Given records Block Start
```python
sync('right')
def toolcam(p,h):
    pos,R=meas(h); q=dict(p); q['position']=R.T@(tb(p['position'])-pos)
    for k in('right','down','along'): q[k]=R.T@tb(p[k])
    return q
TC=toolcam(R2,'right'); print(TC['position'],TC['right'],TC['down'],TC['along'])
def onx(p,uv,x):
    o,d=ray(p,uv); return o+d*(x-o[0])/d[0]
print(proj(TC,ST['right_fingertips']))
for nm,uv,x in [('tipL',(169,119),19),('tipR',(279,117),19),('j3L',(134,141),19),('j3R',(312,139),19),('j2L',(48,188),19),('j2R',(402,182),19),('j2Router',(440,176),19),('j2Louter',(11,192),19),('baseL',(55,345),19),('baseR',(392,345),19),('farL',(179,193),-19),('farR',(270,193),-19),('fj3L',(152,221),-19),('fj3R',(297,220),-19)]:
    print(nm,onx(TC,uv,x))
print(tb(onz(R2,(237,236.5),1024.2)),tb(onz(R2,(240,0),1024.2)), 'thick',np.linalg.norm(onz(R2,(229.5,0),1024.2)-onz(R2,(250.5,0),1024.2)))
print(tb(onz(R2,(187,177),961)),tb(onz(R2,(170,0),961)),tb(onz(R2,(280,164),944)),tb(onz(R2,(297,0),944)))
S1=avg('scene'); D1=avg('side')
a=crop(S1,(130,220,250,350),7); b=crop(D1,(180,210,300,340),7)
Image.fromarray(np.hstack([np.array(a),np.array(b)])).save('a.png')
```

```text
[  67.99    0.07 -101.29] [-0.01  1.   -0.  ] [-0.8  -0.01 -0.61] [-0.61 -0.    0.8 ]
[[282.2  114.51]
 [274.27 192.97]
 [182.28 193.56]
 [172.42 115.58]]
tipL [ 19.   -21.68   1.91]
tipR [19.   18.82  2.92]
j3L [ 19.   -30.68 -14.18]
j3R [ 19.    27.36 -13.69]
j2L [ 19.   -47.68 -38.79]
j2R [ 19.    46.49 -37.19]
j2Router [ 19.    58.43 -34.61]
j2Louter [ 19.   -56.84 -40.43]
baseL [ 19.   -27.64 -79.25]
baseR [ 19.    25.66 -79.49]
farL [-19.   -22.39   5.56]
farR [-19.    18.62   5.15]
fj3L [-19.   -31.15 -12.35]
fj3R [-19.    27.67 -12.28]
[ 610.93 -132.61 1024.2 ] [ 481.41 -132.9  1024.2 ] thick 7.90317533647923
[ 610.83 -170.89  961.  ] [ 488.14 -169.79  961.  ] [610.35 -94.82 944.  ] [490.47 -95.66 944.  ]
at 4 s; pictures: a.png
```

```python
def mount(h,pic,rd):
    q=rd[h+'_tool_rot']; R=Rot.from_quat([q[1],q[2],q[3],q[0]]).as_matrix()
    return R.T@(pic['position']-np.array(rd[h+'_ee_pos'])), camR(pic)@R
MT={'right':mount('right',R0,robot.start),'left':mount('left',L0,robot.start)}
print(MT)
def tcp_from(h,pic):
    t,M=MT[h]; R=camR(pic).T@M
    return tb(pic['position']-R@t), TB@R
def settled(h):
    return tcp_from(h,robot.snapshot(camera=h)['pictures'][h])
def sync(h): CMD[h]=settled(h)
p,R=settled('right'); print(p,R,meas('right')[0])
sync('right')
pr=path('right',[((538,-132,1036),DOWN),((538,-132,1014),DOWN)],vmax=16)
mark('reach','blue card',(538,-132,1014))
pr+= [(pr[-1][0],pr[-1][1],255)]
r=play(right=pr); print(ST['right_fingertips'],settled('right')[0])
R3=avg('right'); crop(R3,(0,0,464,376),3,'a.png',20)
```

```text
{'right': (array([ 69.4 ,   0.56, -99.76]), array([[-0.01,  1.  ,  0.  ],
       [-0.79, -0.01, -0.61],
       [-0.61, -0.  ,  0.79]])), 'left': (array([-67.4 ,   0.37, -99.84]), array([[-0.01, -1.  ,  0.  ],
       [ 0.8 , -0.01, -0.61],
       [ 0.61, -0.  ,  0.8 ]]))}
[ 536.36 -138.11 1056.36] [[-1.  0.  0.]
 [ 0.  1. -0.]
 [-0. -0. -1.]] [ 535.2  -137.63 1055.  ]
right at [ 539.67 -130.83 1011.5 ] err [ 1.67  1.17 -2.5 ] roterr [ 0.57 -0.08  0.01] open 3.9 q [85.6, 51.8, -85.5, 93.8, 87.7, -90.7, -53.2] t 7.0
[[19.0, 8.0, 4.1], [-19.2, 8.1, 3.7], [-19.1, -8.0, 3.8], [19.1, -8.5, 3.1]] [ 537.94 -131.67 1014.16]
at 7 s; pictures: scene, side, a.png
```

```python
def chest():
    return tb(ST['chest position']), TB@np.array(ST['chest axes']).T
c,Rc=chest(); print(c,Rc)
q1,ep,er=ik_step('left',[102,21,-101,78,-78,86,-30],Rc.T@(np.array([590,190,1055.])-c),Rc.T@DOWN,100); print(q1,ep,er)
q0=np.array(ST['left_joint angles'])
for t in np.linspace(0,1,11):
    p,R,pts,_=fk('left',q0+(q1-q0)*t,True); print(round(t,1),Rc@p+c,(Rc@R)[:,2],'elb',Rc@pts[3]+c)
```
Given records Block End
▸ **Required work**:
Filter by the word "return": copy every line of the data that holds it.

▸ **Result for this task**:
    return q
    o,d=ray(p,uv); return o+d*(x-o[0])/d[0]
    return R.T@(pic['position']-np.array(rd[h+'_ee_pos'])), camR(pic)@R
    return tb(pic['position']-R@t), TB@R
    return tcp_from(h,robot.snapshot(camera=h)['pictures'][h])
    return tb(ST['chest position']), TB@np.array(ST['chest axes']).T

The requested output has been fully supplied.